Wenefryde1 Mon 03-Dec-12 21:43:23

grinThanks for your response. Have to be honest I'm not sure how to do this! Any ideas where I can get more help on this? Sorry to be a bit needy on this but keen to get it sorted and think this is not going to a quick fix thing!!

Valdeeves Tue 04-Dec-12 07:26:17

Ask him to imagine building a little wall around himself? Brick by brick and to add things to the wall that he finds comforting. I'd try and build up his self esteem and confidence as much as possible to help him take things in his stride.

Valdeeves Tue 04-Dec-12 07:28:33

I'd also reinforce that's ok to cry but sometimes you have to try and save your tears for when you are in the right place - at home or with very good friends.

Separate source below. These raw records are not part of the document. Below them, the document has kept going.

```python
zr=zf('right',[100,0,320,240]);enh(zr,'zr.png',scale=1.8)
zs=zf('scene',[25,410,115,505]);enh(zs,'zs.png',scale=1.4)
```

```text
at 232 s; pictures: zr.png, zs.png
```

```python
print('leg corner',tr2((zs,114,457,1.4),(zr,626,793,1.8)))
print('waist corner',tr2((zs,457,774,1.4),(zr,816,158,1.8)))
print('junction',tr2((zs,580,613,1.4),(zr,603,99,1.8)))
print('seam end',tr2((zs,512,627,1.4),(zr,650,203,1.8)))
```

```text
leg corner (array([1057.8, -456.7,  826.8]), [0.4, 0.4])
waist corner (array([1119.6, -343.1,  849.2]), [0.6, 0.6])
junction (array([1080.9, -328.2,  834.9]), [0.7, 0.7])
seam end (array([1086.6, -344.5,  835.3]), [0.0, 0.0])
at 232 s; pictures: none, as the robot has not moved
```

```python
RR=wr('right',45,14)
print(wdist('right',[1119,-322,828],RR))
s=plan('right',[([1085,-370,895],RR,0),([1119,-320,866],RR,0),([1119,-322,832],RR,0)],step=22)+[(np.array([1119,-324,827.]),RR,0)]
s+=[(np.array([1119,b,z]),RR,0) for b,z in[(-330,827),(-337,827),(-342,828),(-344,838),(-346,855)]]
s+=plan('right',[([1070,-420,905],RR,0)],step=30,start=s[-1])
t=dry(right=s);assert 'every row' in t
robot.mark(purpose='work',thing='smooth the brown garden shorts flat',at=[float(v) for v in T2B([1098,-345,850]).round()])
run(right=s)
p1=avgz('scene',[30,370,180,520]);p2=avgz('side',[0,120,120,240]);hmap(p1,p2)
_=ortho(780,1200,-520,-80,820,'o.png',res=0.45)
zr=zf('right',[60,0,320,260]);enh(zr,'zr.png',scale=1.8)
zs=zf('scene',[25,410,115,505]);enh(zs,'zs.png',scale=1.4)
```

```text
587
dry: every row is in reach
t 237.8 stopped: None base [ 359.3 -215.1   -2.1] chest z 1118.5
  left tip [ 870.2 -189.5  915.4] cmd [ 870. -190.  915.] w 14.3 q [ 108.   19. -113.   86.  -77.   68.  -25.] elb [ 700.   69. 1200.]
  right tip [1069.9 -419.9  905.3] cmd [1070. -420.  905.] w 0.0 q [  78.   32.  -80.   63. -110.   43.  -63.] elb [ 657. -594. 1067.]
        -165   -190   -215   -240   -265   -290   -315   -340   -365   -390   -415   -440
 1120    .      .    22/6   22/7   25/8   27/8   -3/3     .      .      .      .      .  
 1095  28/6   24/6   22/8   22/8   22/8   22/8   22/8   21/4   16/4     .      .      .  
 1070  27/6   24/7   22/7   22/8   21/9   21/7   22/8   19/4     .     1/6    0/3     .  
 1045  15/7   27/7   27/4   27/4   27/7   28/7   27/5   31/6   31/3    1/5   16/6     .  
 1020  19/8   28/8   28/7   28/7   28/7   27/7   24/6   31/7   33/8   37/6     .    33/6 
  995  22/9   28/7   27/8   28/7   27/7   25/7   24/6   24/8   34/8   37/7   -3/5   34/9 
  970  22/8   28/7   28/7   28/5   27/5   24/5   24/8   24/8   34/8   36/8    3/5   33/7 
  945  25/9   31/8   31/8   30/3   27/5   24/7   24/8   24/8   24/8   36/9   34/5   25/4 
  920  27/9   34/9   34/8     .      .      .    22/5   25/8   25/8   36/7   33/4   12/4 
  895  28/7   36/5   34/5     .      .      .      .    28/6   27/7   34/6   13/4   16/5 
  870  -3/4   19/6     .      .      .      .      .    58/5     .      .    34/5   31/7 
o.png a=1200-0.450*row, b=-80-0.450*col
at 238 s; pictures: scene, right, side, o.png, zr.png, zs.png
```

lljkk Tue 04-Dec-12 07:36:53

I'm just worried when we talk about these tactics they they lead to suppressing emotion, which is very bad. He needs to find the space to put the overwhelming emotions in a pot and revisit them later in a safer environment. Feeling are always important, but most of us feel more secure if we think we can control how we show them.

It could be that he's overwhelmed precisely because of other aspects of the situation, perhaps panicking that he can't ever fix what's upsetting him. So if he had better coping skills over all he might find it easier to keep his composure.

Wiki has an answer for everything. But I would google wide & far for something that feels like a fit for him.

merlottits Tue 04-Dec-12 07:39:26

Oh bless! It's still common for boys to do this at this age. In the next 12 months I bet he stops completely.

Pre-puberty boys can be very emotional. Boys football under 12's is very different to under 14's with the level of maturity!

My DS was a big crier. He stopped at 12/13 and is fine now. I remember worrying about what I would do if he didn't stop.

Yama Tue 04-Dec-12 07:40:48

Boys crying easily at 12 is really not that unusual. Please don't make him think it it wrong to cry.

My 13 year old DS still cries when he is upset.
There's nothing wrong with crying.
Trying to stop someone from expressing their emotions is quite worrying.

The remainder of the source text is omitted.